Institutional Inflows and Outflows
A number of large investors have recently modified their holdings of the business. Assetmark Inc. increased its stake in Azenta by 54.1% during the 4th quarter. Assetmark Inc. now owns 832 shares of the company’s stock valued at $28,000 after buying an additional 292 shares during the period. Osaic Holdings Inc. raised its position in Azenta by 44.9% in the second quarter. Osaic Holdings Inc. now owns 1,242 shares of the company’s stock worth $39,000 after acquiring an additional 385 shares in the last quarter. CWM LLC lifted its holdings in Azenta by 27.3% in the 4th quarter. CWM LLC now owns 1,822 shares of the company’s stock valued at $61,000 after acquiring an additional 391 shares during the last quarter. GAMMA Investing LLC boosted its position in shares of Azenta by 12.7% during the 3rd quarter. GAMMA Investing LLC now owns 3,884 shares of the company’s stock valued at $112,000 after purchasing an additional 438 shares in the last quarter. Finally, Neuberger Berman Group LLC grew its stake in shares of Azenta by 6.2% in the 3rd quarter. Neuberger Berman Group LLC now owns 7,695 shares of the company’s stock worth $221,000 after purchasing an additional 451 shares during the last quarter. 99.08% of the stock is owned by institutional investors and hedge funds.

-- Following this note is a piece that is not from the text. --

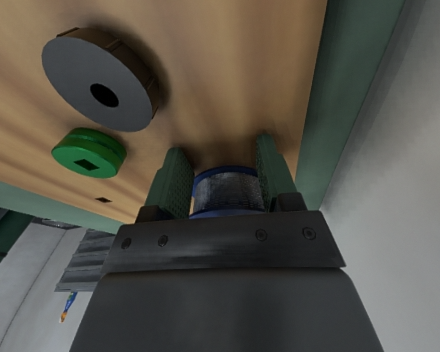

Key Headlines Impacting Azenta
Here are the key news stories impacting Azenta this week:
- Positive Sentiment: Needham reaffirmed a “buy” rating and set a $44.00 price target (≈53% upside from recent levels), signaling continued analyst conviction. Needham Reaffirmation
- Positive Sentiment: Jefferies trimmed its price target from $42 to $40 but kept a “buy” rating — a sign analysts still see substantial upside despite the modest cut. Jefferies Price Target Update
- Positive Sentiment: Top-line slightly beat expectations: revenue was $148.64M vs. consensus $146.89M (+0.8% YoY), which investors often view as a stabilizing sign for growth. Azenta Slide Deck
- Neutral Sentiment: Q1 earnings call transcript is available for detail on management’s commentary and outlook (useful for gauging guidance and customer trends). Earnings Call Transcript
- Neutral Sentiment: The company also published its Q1 results slide presentation for deeper metrics and segment detail. Q1 Results Presentation
- Neutral Sentiment: Official press release with the quarter’s full financials is posted by PR Newswire for reference. PR Newswire Release
- Neutral Sentiment: Reported short-interest data appears to show zero shares short (likely a reporting anomaly); no meaningful short-squeeze signal from this data. (February 3 data).

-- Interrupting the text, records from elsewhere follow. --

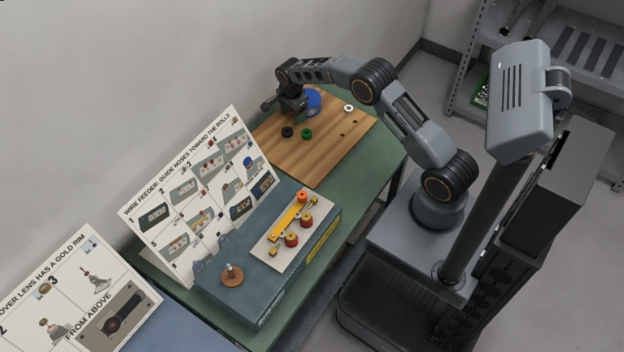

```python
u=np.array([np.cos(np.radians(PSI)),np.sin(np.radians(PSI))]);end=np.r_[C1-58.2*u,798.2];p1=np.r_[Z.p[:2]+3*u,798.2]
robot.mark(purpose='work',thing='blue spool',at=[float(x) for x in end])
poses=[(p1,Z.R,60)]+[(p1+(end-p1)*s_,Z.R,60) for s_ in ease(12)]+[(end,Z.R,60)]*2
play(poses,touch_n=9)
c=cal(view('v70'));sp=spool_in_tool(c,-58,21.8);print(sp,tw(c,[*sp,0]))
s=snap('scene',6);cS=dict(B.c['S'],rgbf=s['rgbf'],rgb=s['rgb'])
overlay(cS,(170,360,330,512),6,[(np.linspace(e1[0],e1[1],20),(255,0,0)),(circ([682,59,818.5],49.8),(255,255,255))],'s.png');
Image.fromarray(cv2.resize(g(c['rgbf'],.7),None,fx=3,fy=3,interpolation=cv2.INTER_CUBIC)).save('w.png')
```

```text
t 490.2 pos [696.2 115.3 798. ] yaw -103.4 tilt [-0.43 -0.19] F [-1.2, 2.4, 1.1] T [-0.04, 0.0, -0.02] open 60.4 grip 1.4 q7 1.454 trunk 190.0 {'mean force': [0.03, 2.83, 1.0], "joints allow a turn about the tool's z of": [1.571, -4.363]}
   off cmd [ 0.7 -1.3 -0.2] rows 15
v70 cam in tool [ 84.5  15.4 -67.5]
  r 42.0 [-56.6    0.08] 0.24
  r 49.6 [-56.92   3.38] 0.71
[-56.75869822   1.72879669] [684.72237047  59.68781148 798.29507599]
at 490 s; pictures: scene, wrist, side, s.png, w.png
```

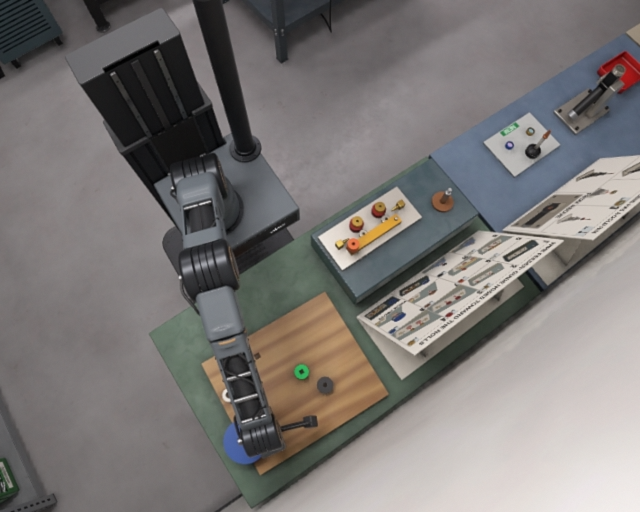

- Negative Sentiment: Bottom-line missed: EPS $0.09 vs. $0.11 expected (miss of $0.02); Azenta still shows a negative net margin (~-10.0%) despite a small positive ROE — these profitability issues are a clear near-term headwind. Earnings Summary / MarketBeat
About Azenta
Azenta, Inc (NASDAQ: AZTA) is a life sciences technology company specializing in sample management, cryogenic storage and genomic services for research and clinical applications. Formerly the Life Sciences division of Brooks Automation, Azenta provides integrated solutions that enable customers to store, track and analyze biological samples with high levels of automation, data integrity and efficiency. Its offerings span automated storage systems, biorepository management software and end‐to‐end sample tracking workflows.
In addition to hardware and informatics platforms for sample storage, Azenta’s Genomics business delivers next‐generation sequencing (NGS), DNA synthesis, and molecular biology services.